Rule #2: beach fashion doesn’t mean letting it all hang out

I like to spend a lot of time nearly-naked, but that’s because I’m wealthy enough to have a body that is tanned, manicured and sculpted into perfection by a small army of personal trainers and discrete men with tweezers.  Most of my calories come from cigarettes and gin, so I can actually pull off the latest fashions, created as they are by eccentric French designers who are disgusted by a woman’s body unless she resembles a teenage boy. I’m not saying you should be ashamed if you don’t look like this (although I would be), just that you should think twice before choosing incredibly revealing clothing to wear to the seaside. Fashion flatters by obscuring our (your) flaws and emphasising our (my) finer features, which means that you should consider the bits other people might not want to see before putting on the string bikini that lays bare your plucked-turkey thighs and hairy bottom crack.  

Rule #3: seaside dining – nothing ruins the beach like a burned sausage

Aside from cheap perfume, babies’ nappies, sandal foot fungus and artificial coconut oil, there’s so smell more likely to ruin my day at the beach than the stench of some idiot who has decided that scorching the outside of a few chicken giblets will make him the Ainsley Harriott of his social circle. If I found it relaxing to be downwind of charred wildlife I’d go back to grief-spying at the animal crematorium. There should be a maximum punishment for those awful people who insist on fouling the sands like BP at Deepwater Horizon, except with Reggae Reggae Sauce instead of crude oil. The only consolation I cling to is that beach barbecues are statistically proven to be one of the largest sources of really unpleasant food poisoning.

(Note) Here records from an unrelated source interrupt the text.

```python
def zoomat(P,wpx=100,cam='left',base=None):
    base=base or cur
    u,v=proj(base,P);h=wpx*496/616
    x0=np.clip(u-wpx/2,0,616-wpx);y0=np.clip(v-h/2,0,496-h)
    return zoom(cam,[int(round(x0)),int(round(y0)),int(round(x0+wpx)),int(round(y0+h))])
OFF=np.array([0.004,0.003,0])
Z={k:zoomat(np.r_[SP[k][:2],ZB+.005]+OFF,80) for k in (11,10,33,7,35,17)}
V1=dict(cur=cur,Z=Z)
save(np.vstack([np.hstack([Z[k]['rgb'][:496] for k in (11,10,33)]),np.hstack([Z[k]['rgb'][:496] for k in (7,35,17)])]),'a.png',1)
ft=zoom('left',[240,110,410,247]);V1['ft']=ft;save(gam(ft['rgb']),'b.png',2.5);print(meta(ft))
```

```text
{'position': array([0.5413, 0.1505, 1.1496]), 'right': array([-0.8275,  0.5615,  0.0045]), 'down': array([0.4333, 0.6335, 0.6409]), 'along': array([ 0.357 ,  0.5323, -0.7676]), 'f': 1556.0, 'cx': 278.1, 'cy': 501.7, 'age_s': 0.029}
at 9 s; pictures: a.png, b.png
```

Rule #4: don’t bring your own entertainment

The beach is entertaining on its own, it doesn’t require enhancement by footballs, stereos and Tyson, your beloved family pet. There’s a reason I don’t come to spend my weekend relaxing in your living room, and it’s not just the KFC stains on the furniture or the potential to catch lice. It’s because I don’t want to hear your taste in music, talk about ‘the big match’ or be forced to bury your dog under three feet of sand whilst you’re away buying Tangle Twisters. If you must occupy yourself, a book or magazine should suffice, although preferably not ‘Fifty Shades Of Grey’ – It might give you the wrong idea and I’d rather watch a cow giving birth than any public displays of affection between you and “ur bae”.

Rule#5:  respect the power of the ocean

The proliferation of public swimming pools has created the entirely unreasonable expectation that there is some kind of public duty to prevent other people from having accidents in the water. Considering the amount of noise people seem to be encouraged to make these days you can hardly blame me if I mistook some tragic thrashing for simple jubilation, and covered my head with a towel whilst your elderly mother was swept away to the next island over. I’m also not there to warn your children about jellyfish (I think of them as free botox) or steer jetski-driving idiots away from rocks. If anything, I think there should be specific traps set up to catch jetskis, which are nothing more than an expensive aquatic version of those awful scooters that buzz around St Helier 24 hours a day. Say what you will about the likely global devastation caused by climate change, on the bright side there’s a good chance that some of the people who persist in ruining my summer might get eaten by sharks.